Speaking of banking customers, Mark Swenson, the Director of Campaign Management for Teradata, gave some telling examples of how one bank used ATM data to acquire new customers. “They found more than a million of their customers only interact with ATMs and never come into their branches. But these customers were completely invisible before the bank added this data into their Teradata data warehouse, and were able to track who were going to other banks’ ATMs for their cash withdrawals. By adding marketing messages to their ATM screens, they were able to acquire 1300 new accounts over three weeks.”

This brings up an important point. “Every day, huge amounts of data are literally thrown down the drain. This is a major missed opportunity,” said Hani Mahmassani, who runs the Northwestern University Transportation Center. At the Dallas conference, he gave several transportation examples where trucking firms have instrumented their vehicles mostly for compliance reasons but weren’t using the data collected to make supply chain decisions or to optimize their fleet operations.

Customers can also provide tremendous insight into their own behavior, if you spend the time to listen to then. “What your customers tell you about how they use your website tells you more about your customers too,” says James Taylor of Decision Management Solutions. At the Teradata conference, he spoke of a recent incident with his local grocery store, where he is a loyalty card member. “They sent me a postcard with a generic series of offers that weren’t very compelling. There was no attempt to target the messaging, and no way to load the discounts into my card or my smartphone app. I couldn’t take advantage of the discounts at the store because I didn’t have my loyalty card with me.” All of his purchasing information was tracked through the program, yet it didn’t appear that his grocery store cared about his business. “If you treat your customers like a number, they will eventually defect – interaction quality is as important as product quality.”

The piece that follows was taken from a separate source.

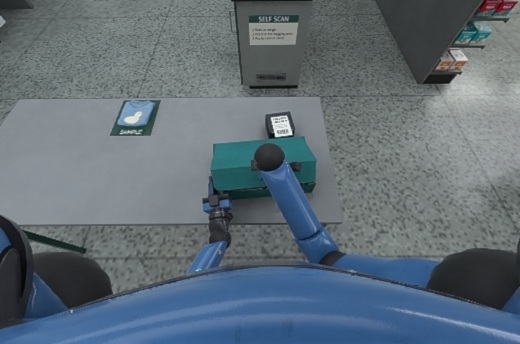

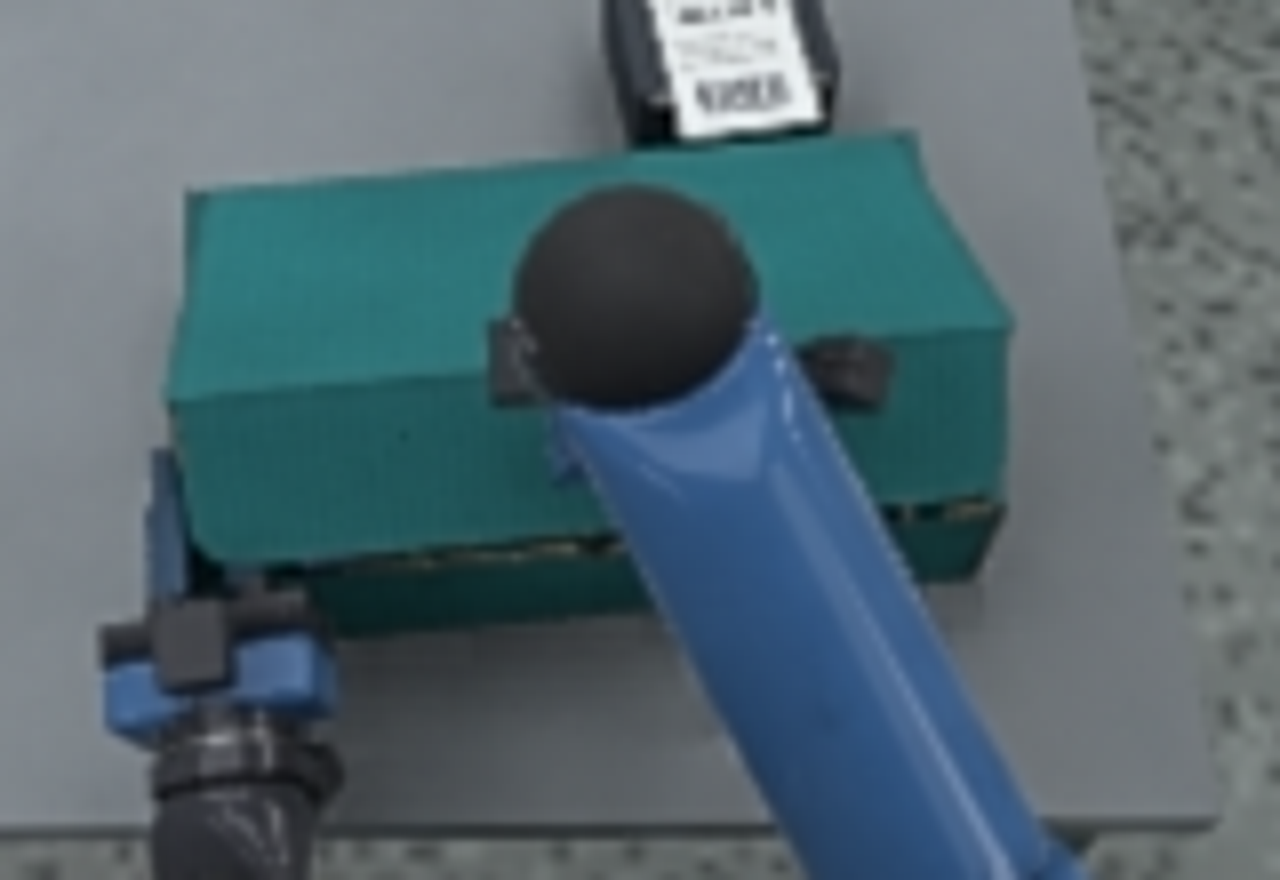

Speaking of product quality, another session at the conference was from Mohan Namboodiri, who is the VP of Customer Analytics for Williams Sonoma. “Data science is part of our brand building here,” he said. The retailer is very conscious of delivering a high quality online shopping experience along with its heritage of scouring the world for fantastic products. As a result they are in the top 25 sites according to online annual revenues. To accomplish this they needed to have one central view of all of their marketing programs, both online and off.

Like Otto Group, they developed a series of personas to characterize their site visitors using Teradata’s Aster. They also have various triggers that have been programmed to respond to particular customer actions, such as recent browsers of a particular item that is put on sale in its stores. “It could be borderline creepy, but it is a sale and so saving customers money trumps that,” he said.